North Carolina House District 96 is weirdly carved out of northwestern Catawba County. Includes most of Hickory, St. Stephens, Conover, Long View, and Mountain View, plus the densely populated but more rural neighborhoods along Lee Cline Rd. and Spring Rd. in northernmost Catawba. According to numbers guy Michael Bitzer, Trump carried the district in 2016 with 63.79%. (Trump carried most other western North Carolina counties by 70% or more, except for a couple of exceptions -- Watauga and Jackson, I'm looking at you -- so a Trump majority of 64% looks almost like moderation.)
Democrat Kim Bost ran for the NCH96 seat in 2018. She got 39.26% of the vote. The Republican incumbent Jay Adams took 60.74%. Meaning that Kim Bost did better on the ballot than Hillary Clinton did against Trump in '16. Kim Bost is running again. She celebrated her 2020 Kickoff on January 14, attracting good attention and support. Where there's only a ten-point gap (did I just say only?) in a Western North Carolina district, there's hope. There's at least room for improvement. (Bitzer rates the district "Safe Republican.")
This district has a poverty level of 14.1%, slightly lower than the state's 16.1%. It's been a fading industrial sector with a blue-collar workforce under economic pressure. Median household income, $50,758. Only 26% of the population holds a four-year college degree, though the Apple data center in Catawba and the Google data center in neighboring Caldwell, along with high-tech manufacturers like Corning Optical and CommScope, may be drawing new residents with higher educational attainment. At first blush, this district offers a Bernie Sanders kind of demographic, though Bernie only pulled 44% of the vote in all of Catawba County against Hillary in the March 2016 Democratic primary.
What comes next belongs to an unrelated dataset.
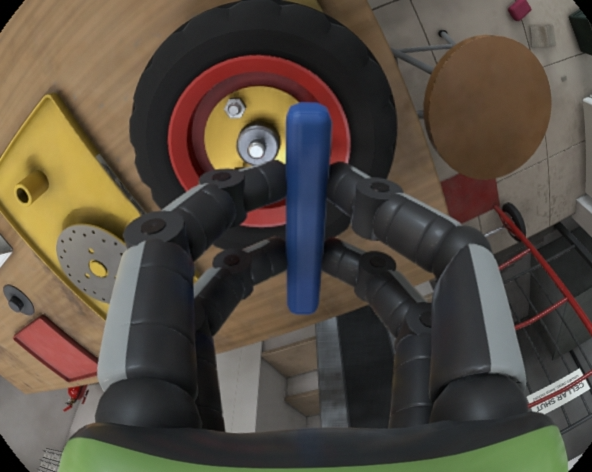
He might do considerably better on a General Election ballot (and we might actually get the chance to see that).
Kim Bost is an attractive candidate, but so far I can't tell that she's upping her game from 2018. She hasn't updated her website -- it still says "vote for me on November 6." The policy positions are solid and well written but safe. Considering the numbers above, why not go full "progressive populist" in House District 96, and find those citizens who haven't been voting and who need a little rabble-rousing incentive to register? Going for broke because the numbers are against you isn't every candidate's cup of tea. Bost can hope for a strongly progressive Democrat at the top of the ticket -- or for the old working-class affection to ignite for Joe Biden, if that's still a thing come November. I'm persuaded by the analysis of Rachel Bitecofer that Democratic winning margins since 2016 have depended on energizing a sector that hasn't been regularly voting -- not on winning mythical "moderate" Republicans. Democrats will not win Republican vote in sufficient numbers in a district like NCH96. Democrats have to find and register new, previously disengaged voters and build a fire under the slackers with what Bitecofer calls "negative partisanship."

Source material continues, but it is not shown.